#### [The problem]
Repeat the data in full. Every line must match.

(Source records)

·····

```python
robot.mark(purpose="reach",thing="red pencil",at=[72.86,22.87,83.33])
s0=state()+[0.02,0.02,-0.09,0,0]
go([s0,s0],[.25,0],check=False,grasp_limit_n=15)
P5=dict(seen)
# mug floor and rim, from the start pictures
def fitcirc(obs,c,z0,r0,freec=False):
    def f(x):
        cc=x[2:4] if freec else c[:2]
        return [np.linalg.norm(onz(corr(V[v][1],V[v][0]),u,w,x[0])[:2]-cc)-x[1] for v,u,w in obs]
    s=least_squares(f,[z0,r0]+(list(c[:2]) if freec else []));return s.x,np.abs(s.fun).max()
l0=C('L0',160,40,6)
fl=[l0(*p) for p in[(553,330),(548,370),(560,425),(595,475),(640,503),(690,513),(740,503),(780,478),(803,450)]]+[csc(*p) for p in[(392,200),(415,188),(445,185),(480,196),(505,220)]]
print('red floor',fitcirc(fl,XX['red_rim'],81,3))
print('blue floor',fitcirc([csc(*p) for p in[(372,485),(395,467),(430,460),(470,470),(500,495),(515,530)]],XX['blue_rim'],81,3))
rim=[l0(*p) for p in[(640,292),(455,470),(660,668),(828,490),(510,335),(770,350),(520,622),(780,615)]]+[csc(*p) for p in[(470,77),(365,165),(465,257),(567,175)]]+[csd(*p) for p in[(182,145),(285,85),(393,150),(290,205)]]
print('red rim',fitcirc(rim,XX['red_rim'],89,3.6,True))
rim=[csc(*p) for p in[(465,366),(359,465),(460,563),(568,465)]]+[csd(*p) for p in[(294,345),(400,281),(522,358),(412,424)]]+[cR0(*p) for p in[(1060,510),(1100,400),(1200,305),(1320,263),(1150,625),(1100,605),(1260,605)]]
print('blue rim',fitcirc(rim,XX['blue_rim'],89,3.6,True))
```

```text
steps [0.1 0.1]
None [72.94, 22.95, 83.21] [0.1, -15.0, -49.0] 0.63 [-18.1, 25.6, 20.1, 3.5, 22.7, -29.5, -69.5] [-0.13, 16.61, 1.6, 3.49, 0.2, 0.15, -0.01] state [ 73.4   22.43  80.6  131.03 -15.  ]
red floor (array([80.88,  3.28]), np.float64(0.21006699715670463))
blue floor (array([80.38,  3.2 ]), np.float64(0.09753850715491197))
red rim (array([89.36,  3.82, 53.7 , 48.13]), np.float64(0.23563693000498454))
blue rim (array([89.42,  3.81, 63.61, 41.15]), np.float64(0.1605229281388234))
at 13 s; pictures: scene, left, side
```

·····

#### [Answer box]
```python
robot.mark(purpose="reach",thing="red pencil",at=[72.86,22.87,83.33])
s0=state()+[0.02,0.02,-0.09,0,0]
go([s0,s0],[.25,0],check=False,grasp_limit_n=15)
P5=dict(seen)
# mug floor and rim, from the start pictures
def fitcirc(obs,c,z0,r0,freec=False):
    def f(x):
        cc=x[2:4] if freec else c[:2]
        return [np.linalg.norm(onz(corr(V[v][1],V[v][0]),u,w,x[0])[:2]-cc)-x[1] for v,u,w in obs]
    s=least_squares(f,[z0,r0]+(list(c[:2]) if freec else []));return s.x,np.abs(s.fun).max()
l0=C('L0',160,40,6)
fl=[l0(*p) for p in[(553,330),(548,370),(560,425),(595,475),(640,503),(690,513),(740,503),(780,478),(803,450)]]+[csc(*p) for p in[(392,200),(415,188),(445,185),(480,196),(505,220)]]
print('red floor',fitcirc(fl,XX['red_rim'],81,3))
print('blue floor',fitcirc([csc(*p) for p in[(372,485),(395,467),(430,460),(470,470),(500,495),(515,530)]],XX['blue_rim'],81,3))
rim=[l0(*p) for p in[(640,292),(455,470),(660,668),(828,490),(510,335),(770,350),(520,622),(780,615)]]+[csc(*p) for p in[(470,77),(365,165),(465,257),(567,175)]]+[csd(*p) for p in[(182,145),(285,85),(393,150),(290,205)]]
print('red rim',fitcirc(rim,XX['red_rim'],89,3.6,True))
rim=[csc(*p) for p in[(465,366),(359,465),(460,563),(568,465)]]+[csd(*p) for p in[(294,345),(400,281),(522,358),(412,424)]]+[cR0(*p) for p in[(1060,510),(1100,400),(1200,305),(1320,263),(1150,625),(1100,605),(1260,605)]]
print('blue rim',fitcirc(rim,XX['blue_rim'],89,3.6,True))
```

```text
steps [0.1 0.1]
None [72.94, 22.95, 83.21] [0.1, -15.0, -49.0] 0.63 [-18.1, 25.6, 20.1, 3.5, 22.7, -29.5, -69.5] [-0.13, 16.61, 1.6, 3.49, 0.2, 0.15, -0.01] state [ 73.4   22.43  80.6  131.03 -15.  ]
red floor (array([80.88,  3.28]), np.float64(0.21006699715670463))
blue floor (array([80.38,  3.2 ]), np.float64(0.09753850715491197))
red rim (array([89.36,  3.82, 53.7 , 48.13]), np.float64(0.23563693000498454))
blue rim (array([89.42,  3.81, 63.61, 41.15]), np.float64(0.1605229281388234))
at 13 s; pictures: scene, left, side
```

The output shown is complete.